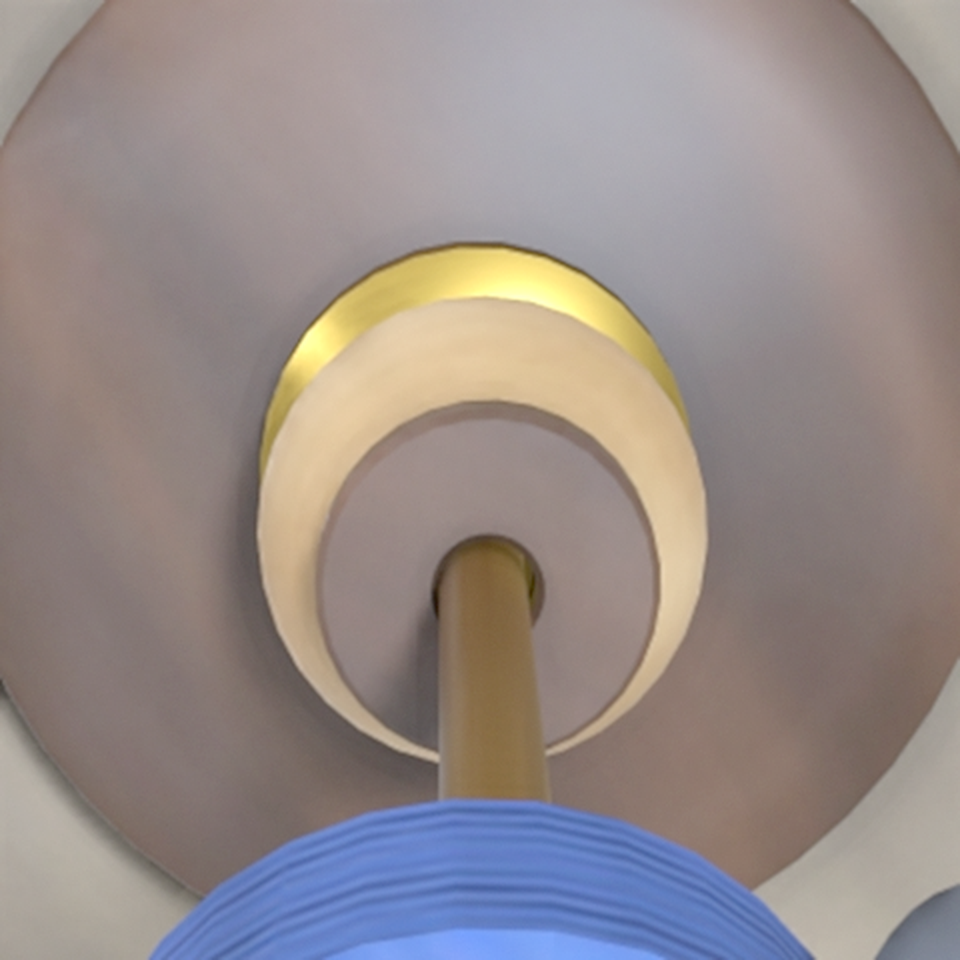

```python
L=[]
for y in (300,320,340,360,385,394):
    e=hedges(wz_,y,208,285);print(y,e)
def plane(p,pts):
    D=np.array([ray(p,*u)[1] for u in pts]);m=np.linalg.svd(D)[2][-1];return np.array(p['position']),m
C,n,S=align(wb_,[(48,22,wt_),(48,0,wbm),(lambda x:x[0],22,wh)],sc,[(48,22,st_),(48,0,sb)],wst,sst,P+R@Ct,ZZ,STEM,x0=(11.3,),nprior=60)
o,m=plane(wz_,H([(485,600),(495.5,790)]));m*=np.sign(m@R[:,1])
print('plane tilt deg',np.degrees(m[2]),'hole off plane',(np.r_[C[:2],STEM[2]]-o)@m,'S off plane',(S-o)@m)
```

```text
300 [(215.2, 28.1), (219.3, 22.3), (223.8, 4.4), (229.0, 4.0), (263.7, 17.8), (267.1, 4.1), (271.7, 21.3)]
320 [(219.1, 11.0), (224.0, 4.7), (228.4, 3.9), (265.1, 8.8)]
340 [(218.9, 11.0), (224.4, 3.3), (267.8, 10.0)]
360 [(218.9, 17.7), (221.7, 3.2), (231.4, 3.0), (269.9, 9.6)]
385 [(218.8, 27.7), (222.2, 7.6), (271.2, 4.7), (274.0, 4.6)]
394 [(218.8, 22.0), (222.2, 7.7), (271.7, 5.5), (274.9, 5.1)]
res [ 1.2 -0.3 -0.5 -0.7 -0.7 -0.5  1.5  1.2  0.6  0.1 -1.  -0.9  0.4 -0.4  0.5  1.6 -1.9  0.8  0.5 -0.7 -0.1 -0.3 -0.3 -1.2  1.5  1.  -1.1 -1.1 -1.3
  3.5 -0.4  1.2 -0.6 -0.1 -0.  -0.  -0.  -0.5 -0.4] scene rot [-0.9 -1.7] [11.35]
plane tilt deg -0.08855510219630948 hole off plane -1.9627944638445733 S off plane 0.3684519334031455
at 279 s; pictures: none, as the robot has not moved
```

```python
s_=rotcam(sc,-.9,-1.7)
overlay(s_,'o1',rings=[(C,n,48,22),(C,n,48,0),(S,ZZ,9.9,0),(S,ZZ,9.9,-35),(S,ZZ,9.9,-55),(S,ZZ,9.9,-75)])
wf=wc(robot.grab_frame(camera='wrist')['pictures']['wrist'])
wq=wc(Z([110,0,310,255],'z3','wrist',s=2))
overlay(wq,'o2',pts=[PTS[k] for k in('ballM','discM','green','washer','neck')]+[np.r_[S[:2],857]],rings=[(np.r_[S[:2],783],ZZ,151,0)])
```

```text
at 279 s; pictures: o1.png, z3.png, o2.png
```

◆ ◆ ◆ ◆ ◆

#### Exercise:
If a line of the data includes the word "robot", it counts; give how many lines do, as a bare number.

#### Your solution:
2